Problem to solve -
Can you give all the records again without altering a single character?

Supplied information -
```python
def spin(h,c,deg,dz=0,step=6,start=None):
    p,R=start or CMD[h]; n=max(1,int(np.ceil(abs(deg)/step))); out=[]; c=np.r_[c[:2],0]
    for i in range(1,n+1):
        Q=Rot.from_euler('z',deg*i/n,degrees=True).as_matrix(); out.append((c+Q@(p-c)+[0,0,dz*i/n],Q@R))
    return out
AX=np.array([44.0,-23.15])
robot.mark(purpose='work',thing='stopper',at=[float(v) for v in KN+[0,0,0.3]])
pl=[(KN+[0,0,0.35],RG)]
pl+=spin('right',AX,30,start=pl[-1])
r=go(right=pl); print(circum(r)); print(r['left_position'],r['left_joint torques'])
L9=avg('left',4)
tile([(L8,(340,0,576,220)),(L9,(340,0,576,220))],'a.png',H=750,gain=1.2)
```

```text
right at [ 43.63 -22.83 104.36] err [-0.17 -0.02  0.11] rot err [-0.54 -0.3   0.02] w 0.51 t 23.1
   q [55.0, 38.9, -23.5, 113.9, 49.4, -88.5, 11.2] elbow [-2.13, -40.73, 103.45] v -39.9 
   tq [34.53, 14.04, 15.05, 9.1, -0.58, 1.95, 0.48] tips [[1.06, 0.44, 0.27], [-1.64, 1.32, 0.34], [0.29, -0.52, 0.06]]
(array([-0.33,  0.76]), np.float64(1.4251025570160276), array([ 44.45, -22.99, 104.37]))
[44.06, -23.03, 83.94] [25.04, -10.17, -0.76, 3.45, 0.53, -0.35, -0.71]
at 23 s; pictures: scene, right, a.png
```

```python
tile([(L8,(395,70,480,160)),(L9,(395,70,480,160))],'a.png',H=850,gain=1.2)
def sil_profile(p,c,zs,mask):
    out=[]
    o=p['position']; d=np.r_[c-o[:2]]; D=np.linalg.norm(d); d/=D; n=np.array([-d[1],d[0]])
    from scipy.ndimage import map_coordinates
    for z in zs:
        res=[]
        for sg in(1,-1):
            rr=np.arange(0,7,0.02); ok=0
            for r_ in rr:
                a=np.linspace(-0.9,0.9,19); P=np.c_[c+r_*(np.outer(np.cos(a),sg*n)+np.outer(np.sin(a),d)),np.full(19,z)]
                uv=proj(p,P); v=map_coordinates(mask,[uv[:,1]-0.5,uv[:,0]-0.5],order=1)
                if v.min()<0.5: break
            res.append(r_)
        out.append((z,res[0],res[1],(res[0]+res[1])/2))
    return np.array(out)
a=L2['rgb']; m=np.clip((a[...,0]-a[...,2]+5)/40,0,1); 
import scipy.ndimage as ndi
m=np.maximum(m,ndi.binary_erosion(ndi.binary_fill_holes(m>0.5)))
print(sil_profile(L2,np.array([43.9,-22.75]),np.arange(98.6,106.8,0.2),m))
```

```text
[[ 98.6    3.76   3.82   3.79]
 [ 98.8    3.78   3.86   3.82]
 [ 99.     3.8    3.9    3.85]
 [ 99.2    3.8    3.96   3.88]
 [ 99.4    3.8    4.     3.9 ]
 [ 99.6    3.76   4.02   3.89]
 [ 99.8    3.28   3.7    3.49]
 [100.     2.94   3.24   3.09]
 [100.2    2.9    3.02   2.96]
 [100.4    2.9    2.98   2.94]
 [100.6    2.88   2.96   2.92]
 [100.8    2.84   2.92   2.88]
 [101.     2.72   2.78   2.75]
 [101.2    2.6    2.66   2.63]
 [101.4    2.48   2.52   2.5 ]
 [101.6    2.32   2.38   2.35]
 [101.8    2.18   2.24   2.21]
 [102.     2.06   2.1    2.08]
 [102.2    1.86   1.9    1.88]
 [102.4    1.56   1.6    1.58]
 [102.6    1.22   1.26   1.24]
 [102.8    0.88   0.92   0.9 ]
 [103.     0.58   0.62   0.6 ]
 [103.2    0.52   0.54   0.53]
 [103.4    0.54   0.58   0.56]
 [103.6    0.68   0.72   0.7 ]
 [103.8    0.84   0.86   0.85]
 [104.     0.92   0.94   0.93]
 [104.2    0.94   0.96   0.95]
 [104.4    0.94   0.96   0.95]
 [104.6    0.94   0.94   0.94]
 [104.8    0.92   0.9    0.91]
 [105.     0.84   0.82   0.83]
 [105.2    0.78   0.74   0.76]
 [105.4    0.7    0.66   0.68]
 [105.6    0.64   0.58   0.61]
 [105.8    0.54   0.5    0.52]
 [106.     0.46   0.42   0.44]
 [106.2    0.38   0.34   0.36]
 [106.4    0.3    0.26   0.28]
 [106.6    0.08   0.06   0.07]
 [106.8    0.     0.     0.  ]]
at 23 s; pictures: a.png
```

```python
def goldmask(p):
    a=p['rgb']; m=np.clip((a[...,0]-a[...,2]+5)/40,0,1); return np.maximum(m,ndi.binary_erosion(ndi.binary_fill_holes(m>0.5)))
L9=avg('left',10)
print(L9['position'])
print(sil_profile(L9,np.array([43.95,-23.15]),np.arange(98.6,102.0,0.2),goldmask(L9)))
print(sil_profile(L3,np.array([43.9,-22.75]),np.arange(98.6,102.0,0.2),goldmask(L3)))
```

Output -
```python
def spin(h,c,deg,dz=0,step=6,start=None):
    p,R=start or CMD[h]; n=max(1,int(np.ceil(abs(deg)/step))); out=[]; c=np.r_[c[:2],0]
    for i in range(1,n+1):
        Q=Rot.from_euler('z',deg*i/n,degrees=True).as_matrix(); out.append((c+Q@(p-c)+[0,0,dz*i/n],Q@R))
    return out
AX=np.array([44.0,-23.15])
robot.mark(purpose='work',thing='stopper',at=[float(v) for v in KN+[0,0,0.3]])
pl=[(KN+[0,0,0.35],RG)]
pl+=spin('right',AX,30,start=pl[-1])
r=go(right=pl); print(circum(r)); print(r['left_position'],r['left_joint torques'])
L9=avg('left',4)
tile([(L8,(340,0,576,220)),(L9,(340,0,576,220))],'a.png',H=750,gain=1.2)
```

```text
right at [ 43.63 -22.83 104.36] err [-0.17 -0.02  0.11] rot err [-0.54 -0.3   0.02] w 0.51 t 23.1
   q [55.0, 38.9, -23.5, 113.9, 49.4, -88.5, 11.2] elbow [-2.13, -40.73, 103.45] v -39.9 
   tq [34.53, 14.04, 15.05, 9.1, -0.58, 1.95, 0.48] tips [[1.06, 0.44, 0.27], [-1.64, 1.32, 0.34], [0.29, -0.52, 0.06]]
(array([-0.33,  0.76]), np.float64(1.4251025570160276), array([ 44.45, -22.99, 104.37]))
[44.06, -23.03, 83.94] [25.04, -10.17, -0.76, 3.45, 0.53, -0.35, -0.71]
at 23 s; pictures: scene, right, a.png
```

```python
tile([(L8,(395,70,480,160)),(L9,(395,70,480,160))],'a.png',H=850,gain=1.2)
def sil_profile(p,c,zs,mask):
    out=[]
    o=p['position']; d=np.r_[c-o[:2]]; D=np.linalg.norm(d); d/=D; n=np.array([-d[1],d[0]])
    from scipy.ndimage import map_coordinates
    for z in zs:
        res=[]
        for sg in(1,-1):
            rr=np.arange(0,7,0.02); ok=0
            for r_ in rr:
                a=np.linspace(-0.9,0.9,19); P=np.c_[c+r_*(np.outer(np.cos(a),sg*n)+np.outer(np.sin(a),d)),np.full(19,z)]
                uv=proj(p,P); v=map_coordinates(mask,[uv[:,1]-0.5,uv[:,0]-0.5],order=1)
                if v.min()<0.5: break
            res.append(r_)
        out.append((z,res[0],res[1],(res[0]+res[1])/2))
    return np.array(out)
a=L2['rgb']; m=np.clip((a[...,0]-a[...,2]+5)/40,0,1); 
import scipy.ndimage as ndi
m=np.maximum(m,ndi.binary_erosion(ndi.binary_fill_holes(m>0.5)))
print(sil_profile(L2,np.array([43.9,-22.75]),np.arange(98.6,106.8,0.2),m))
```

```text
[[ 98.6    3.76   3.82   3.79]
 [ 98.8    3.78   3.86   3.82]
 [ 99.     3.8    3.9    3.85]
 [ 99.2    3.8    3.96   3.88]
 [ 99.4    3.8    4.     3.9 ]
 [ 99.6    3.76   4.02   3.89]
 [ 99.8    3.28   3.7    3.49]
 [100.     2.94   3.24   3.09]
 [100.2    2.9    3.02   2.96]
 [100.4    2.9    2.98   2.94]
 [100.6    2.88   2.96   2.92]
 [100.8    2.84   2.92   2.88]
 [101.     2.72   2.78   2.75]
 [101.2    2.6    2.66   2.63]
 [101.4    2.48   2.52   2.5 ]
 [101.6    2.32   2.38   2.35]
 [101.8    2.18   2.24   2.21]
 [102.     2.06   2.1    2.08]
 [102.2    1.86   1.9    1.88]
 [102.4    1.56   1.6    1.58]
 [102.6    1.22   1.26   1.24]
 [102.8    0.88   0.92   0.9 ]
 [103.     0.58   0.62   0.6 ]
 [103.2    0.52   0.54   0.53]
 [103.4    0.54   0.58   0.56]
 [103.6    0.68   0.72   0.7 ]
 [103.8    0.84   0.86   0.85]
 [104.     0.92   0.94   0.93]
 [104.2    0.94   0.96   0.95]
 [104.4    0.94   0.96   0.95]
 [104.6    0.94   0.94   0.94]
 [104.8    0.92   0.9    0.91]
 [105.     0.84   0.82   0.83]
 [105.2    0.78   0.74   0.76]
 [105.4    0.7    0.66   0.68]
 [105.6    0.64   0.58   0.61]
 [105.8    0.54   0.5    0.52]
 [106.     0.46   0.42   0.44]
 [106.2    0.38   0.34   0.36]
 [106.4    0.3    0.26   0.28]
 [106.6    0.08   0.06   0.07]
 [106.8    0.     0.     0.  ]]
at 23 s; pictures: a.png
```

```python
def goldmask(p):
    a=p['rgb']; m=np.clip((a[...,0]-a[...,2]+5)/40,0,1); return np.maximum(m,ndi.binary_erosion(ndi.binary_fill_holes(m>0.5)))
L9=avg('left',10)
print(L9['position'])
print(sil_profile(L9,np.array([43.95,-23.15]),np.arange(98.6,102.0,0.2),goldmask(L9)))
print(sil_profile(L3,np.array([43.9,-22.75]),np.arange(98.6,102.0,0.2),goldmask(L3)))
```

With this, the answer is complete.